Texto 2: O falsificacionismo de Karl Popper Assim, segundo Popper, a ciência é uma sequência de conjecturas. As teorias científicas são propostas como hipóteses, e são substituídas por novas hipóteses quando são falsificadas. No entanto, esta maneira de ver a ciência suscita uma questão óbvia: se as teorias científicas são sempre conjecturais, então o que torna a ciência melhor do que a astrologia, a adoração de espíritos ou qualquer outra forma de superstição sem fundamento? Um não-popperiano responderia a esta questão dizendo que a verdadeira ciência prova aquilo que afirma, enquanto a superstição consiste apenas em palpites. Mas, segundo a concepção de Popper, mesmo as teorias científicas são palpites pois não podem ser provadas pelas observações: são apenas conjecturas não refutadas. Popper chama a isto o "problema da demarcação" qual é a diferença entre a ciência e outras formas de crença? A sua resposta é que a ciência, ao contrário da superstição, pelo menos é falsificável, mesmo que não possa ser provada. As teorias científicas estão formuladas em termos precisos, e por isso conduzem a previsões definidas. As leis de Newton, por exemplo, dizem-nos exactamente onde certos planetas aparecerão em certos momentos. E isto significa que, se tais previsões fracassarem, poderemos ter a certeza de que a teoria que está por detrás delas é falsa. Pelo contrário, os sistemas de crenças como a astrologia são irremediavelmente vagos, de tal maneira que se torna impossível mostrar que estão claramente errados. A astrologia pode prever que os escorpiões irão prosperar nas suas relações pessoais à quinta-feira, mas, quando são confrontados com um escorpião cuja mulher o abandonou numa quintafeira, é natural que os defensores da astrologia respondam que, considerando todas as coisas, o fim do casamento provavelmente acabou por ser melhor. Por causa disto, nada forçará alguma vez os astrólogos a admitir que a sua teoria está errada. A teoria apresenta-se em termos tão imprecisos que nenhumas observações actuais poderão falsificá-la.

Texto 3: Critério de demarcação: Ciência e pseudociência O próprio Popper usa este critério de falsificabilidade para distinguir a ciência genuína não só de sistemas de crenças tradicionais, como a astrologia e a adoração de espíritos, mas também do marxismo, da psicanálise de várias outras disciplinas modernas que ele considera negativamente como "pseudociências". Segundo Popper, as teses centrais dessas teorias são tão irrefutáveis como as da astrologia. Os marxistas preveem que as revoluções proletárias serão bem-sucedidas quando os regimes capitalistas estiverem suficientemente enfraquecidos pelas suas contradições internas. Mas, quando são confrontados com revoluções proletárias fracassadas, respondem simplesmente que as contradições desses regimes capitalistas particulares ainda não os enfraqueceram suficientemente.
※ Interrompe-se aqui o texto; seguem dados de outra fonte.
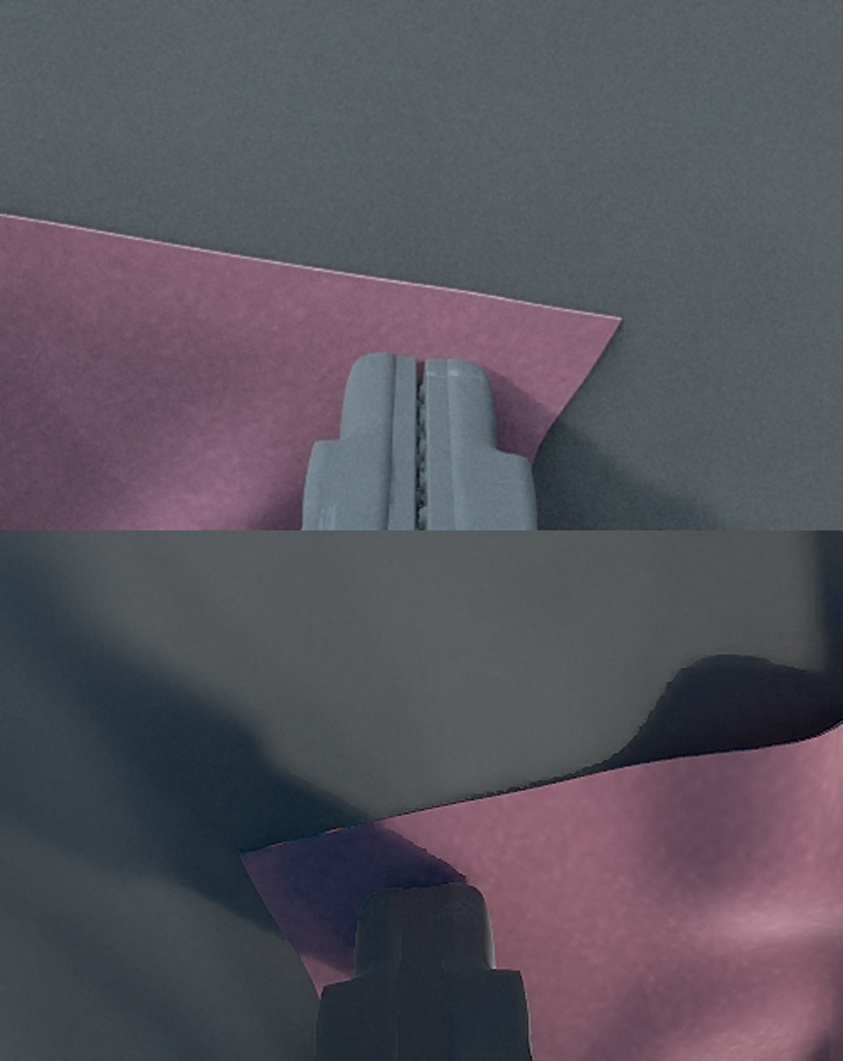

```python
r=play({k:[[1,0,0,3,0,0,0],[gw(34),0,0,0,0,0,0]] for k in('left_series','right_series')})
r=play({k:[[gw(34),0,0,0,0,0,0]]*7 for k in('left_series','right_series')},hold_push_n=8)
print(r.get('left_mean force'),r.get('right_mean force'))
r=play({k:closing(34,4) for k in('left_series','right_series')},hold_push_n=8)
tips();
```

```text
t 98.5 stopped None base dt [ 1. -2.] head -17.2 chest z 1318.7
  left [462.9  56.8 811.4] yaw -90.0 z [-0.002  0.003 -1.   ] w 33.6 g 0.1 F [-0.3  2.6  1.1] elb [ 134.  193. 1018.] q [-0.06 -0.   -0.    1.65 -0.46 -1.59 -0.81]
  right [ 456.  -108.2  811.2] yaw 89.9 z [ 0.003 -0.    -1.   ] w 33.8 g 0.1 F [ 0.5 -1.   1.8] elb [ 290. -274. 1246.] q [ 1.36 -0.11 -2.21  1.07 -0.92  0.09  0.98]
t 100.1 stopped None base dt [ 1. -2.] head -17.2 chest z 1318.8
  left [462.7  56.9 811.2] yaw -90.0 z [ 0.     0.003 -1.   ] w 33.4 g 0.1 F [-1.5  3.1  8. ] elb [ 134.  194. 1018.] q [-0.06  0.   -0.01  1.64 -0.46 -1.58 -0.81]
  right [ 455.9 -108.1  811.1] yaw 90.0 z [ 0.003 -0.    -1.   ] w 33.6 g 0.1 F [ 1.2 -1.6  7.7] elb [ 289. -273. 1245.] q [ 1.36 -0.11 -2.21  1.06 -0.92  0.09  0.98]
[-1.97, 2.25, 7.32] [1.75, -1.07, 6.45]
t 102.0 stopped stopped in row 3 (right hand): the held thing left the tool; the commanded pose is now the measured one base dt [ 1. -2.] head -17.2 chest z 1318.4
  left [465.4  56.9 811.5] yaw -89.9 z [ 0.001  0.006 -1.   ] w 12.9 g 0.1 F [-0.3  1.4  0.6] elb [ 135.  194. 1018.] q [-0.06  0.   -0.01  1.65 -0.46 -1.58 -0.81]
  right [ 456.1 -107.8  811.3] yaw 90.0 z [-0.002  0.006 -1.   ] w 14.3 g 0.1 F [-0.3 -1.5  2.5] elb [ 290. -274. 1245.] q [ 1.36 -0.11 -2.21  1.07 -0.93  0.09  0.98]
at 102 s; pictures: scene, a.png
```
De maneira semelhante, os teóricos psicanalistas defendem que todas as neuroses adultas se devem a traumas de infância, mas quando são confrontados com adultos perturbados que aparentemente tiveram uma infância normal dizem que ainda assim esses adultos tiveram que atravessar traumas psicológicos privados quando eram novos. Para Popper, estes truques são a antítese da seriedade científica. Os cientistas genuínos dirão de antemão que descobertas observacionais os fariam mudar de ideias, e abandonarão as suas teorias se essas descobertas se realizarem. Mas os teóricos marxistas e psicanalistas apresentam as suas ideias de tal maneira, defende Popper, que nenhumas observações possíveis os farão alguma vez modificar o seu pensamento.